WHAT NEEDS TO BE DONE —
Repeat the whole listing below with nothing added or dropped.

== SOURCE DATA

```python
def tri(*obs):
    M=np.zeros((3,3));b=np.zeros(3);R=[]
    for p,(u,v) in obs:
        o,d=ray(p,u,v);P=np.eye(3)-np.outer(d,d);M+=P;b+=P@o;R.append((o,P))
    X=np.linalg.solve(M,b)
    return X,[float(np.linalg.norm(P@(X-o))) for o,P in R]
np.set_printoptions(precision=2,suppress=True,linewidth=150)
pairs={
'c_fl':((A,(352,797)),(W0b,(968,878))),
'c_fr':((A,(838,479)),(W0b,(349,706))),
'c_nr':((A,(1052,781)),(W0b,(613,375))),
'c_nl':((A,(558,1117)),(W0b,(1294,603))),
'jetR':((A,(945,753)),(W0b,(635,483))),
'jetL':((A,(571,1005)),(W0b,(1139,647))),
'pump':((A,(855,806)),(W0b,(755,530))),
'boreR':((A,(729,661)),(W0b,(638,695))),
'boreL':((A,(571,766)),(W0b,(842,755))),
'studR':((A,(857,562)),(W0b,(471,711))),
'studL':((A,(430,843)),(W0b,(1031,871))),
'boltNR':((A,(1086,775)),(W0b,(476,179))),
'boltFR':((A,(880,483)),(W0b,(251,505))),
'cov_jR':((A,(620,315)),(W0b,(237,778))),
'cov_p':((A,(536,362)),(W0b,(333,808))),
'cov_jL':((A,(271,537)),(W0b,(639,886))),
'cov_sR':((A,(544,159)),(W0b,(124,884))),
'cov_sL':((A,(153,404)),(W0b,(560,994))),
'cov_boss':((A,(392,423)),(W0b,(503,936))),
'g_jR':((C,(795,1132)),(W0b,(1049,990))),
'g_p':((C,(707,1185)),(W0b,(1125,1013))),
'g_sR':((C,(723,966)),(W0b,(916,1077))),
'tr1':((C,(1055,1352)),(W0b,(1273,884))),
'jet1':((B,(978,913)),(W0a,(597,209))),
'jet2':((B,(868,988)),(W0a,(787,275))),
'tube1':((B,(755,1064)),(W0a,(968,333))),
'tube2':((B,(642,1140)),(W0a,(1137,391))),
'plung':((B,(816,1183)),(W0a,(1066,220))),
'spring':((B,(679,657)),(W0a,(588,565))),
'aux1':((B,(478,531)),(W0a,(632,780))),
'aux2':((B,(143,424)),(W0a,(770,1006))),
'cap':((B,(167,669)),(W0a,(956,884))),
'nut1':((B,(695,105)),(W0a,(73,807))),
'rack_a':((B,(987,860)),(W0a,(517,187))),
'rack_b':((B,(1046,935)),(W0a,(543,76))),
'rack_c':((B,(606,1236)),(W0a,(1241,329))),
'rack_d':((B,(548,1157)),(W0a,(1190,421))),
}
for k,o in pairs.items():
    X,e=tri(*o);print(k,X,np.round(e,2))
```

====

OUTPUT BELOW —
```python
def tri(*obs):
    M=np.zeros((3,3));b=np.zeros(3);R=[]
    for p,(u,v) in obs:
        o,d=ray(p,u,v);P=np.eye(3)-np.outer(d,d);M+=P;b+=P@o;R.append((o,P))
    X=np.linalg.solve(M,b)
    return X,[float(np.linalg.norm(P@(X-o))) for o,P in R]
np.set_printoptions(precision=2,suppress=True,linewidth=150)
pairs={
'c_fl':((A,(352,797)),(W0b,(968,878))),
'c_fr':((A,(838,479)),(W0b,(349,706))),
'c_nr':((A,(1052,781)),(W0b,(613,375))),
'c_nl':((A,(558,1117)),(W0b,(1294,603))),
'jetR':((A,(945,753)),(W0b,(635,483))),
'jetL':((A,(571,1005)),(W0b,(1139,647))),
'pump':((A,(855,806)),(W0b,(755,530))),
'boreR':((A,(729,661)),(W0b,(638,695))),
'boreL':((A,(571,766)),(W0b,(842,755))),
'studR':((A,(857,562)),(W0b,(471,711))),
'studL':((A,(430,843)),(W0b,(1031,871))),
'boltNR':((A,(1086,775)),(W0b,(476,179))),
'boltFR':((A,(880,483)),(W0b,(251,505))),
'cov_jR':((A,(620,315)),(W0b,(237,778))),
'cov_p':((A,(536,362)),(W0b,(333,808))),
'cov_jL':((A,(271,537)),(W0b,(639,886))),
'cov_sR':((A,(544,159)),(W0b,(124,884))),
'cov_sL':((A,(153,404)),(W0b,(560,994))),
'cov_boss':((A,(392,423)),(W0b,(503,936))),
'g_jR':((C,(795,1132)),(W0b,(1049,990))),
'g_p':((C,(707,1185)),(W0b,(1125,1013))),
'g_sR':((C,(723,966)),(W0b,(916,1077))),
'tr1':((C,(1055,1352)),(W0b,(1273,884))),
'jet1':((B,(978,913)),(W0a,(597,209))),
'jet2':((B,(868,988)),(W0a,(787,275))),
'tube1':((B,(755,1064)),(W0a,(968,333))),
'tube2':((B,(642,1140)),(W0a,(1137,391))),
'plung':((B,(816,1183)),(W0a,(1066,220))),
'spring':((B,(679,657)),(W0a,(588,565))),
'aux1':((B,(478,531)),(W0a,(632,780))),
'aux2':((B,(143,424)),(W0a,(770,1006))),
'cap':((B,(167,669)),(W0a,(956,884))),
'nut1':((B,(695,105)),(W0a,(73,807))),
'rack_a':((B,(987,860)),(W0a,(517,187))),
'rack_b':((B,(1046,935)),(W0a,(543,76))),
'rack_c':((B,(606,1236)),(W0a,(1241,329))),
'rack_d':((B,(548,1157)),(W0a,(1190,421))),
}
for k,o in pairs.items():
    X,e=tri(*o);print(k,X,np.round(e,2))
```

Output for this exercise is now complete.